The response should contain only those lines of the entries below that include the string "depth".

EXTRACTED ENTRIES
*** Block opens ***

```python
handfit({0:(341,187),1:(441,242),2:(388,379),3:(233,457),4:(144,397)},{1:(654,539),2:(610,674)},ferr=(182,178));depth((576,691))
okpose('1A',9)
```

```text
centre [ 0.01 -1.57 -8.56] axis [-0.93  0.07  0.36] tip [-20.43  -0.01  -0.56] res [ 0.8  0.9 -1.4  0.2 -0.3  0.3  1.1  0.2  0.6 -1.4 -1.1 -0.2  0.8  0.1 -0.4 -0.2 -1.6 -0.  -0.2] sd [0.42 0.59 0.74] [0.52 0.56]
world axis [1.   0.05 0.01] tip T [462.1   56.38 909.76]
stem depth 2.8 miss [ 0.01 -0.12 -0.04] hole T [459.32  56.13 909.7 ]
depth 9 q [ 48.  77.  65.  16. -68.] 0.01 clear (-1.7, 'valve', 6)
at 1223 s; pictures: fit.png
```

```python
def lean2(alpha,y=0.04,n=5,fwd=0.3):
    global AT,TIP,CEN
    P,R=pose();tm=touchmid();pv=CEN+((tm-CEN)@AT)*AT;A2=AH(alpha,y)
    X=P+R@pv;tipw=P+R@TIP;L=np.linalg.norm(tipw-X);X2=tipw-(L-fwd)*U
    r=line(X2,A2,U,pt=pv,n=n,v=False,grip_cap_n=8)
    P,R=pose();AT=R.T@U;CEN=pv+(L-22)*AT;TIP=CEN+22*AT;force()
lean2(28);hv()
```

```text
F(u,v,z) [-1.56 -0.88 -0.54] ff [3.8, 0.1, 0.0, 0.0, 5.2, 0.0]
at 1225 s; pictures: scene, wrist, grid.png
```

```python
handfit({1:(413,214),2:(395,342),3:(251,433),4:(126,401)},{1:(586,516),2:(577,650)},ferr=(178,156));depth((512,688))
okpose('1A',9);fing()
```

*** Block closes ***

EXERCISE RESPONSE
handfit({0:(341,187),1:(441,242),2:(388,379),3:(233,457),4:(144,397)},{1:(654,539),2:(610,674)},ferr=(182,178));depth((576,691))
stem depth 2.8 miss [ 0.01 -0.12 -0.04] hole T [459.32  56.13 909.7 ]
depth 9 q [ 48.  77.  65.  16. -68.] 0.01 clear (-1.7, 'valve', 6)
handfit({1:(413,214),2:(395,342),3:(251,433),4:(126,401)},{1:(586,516),2:(577,650)},ferr=(178,156));depth((512,688))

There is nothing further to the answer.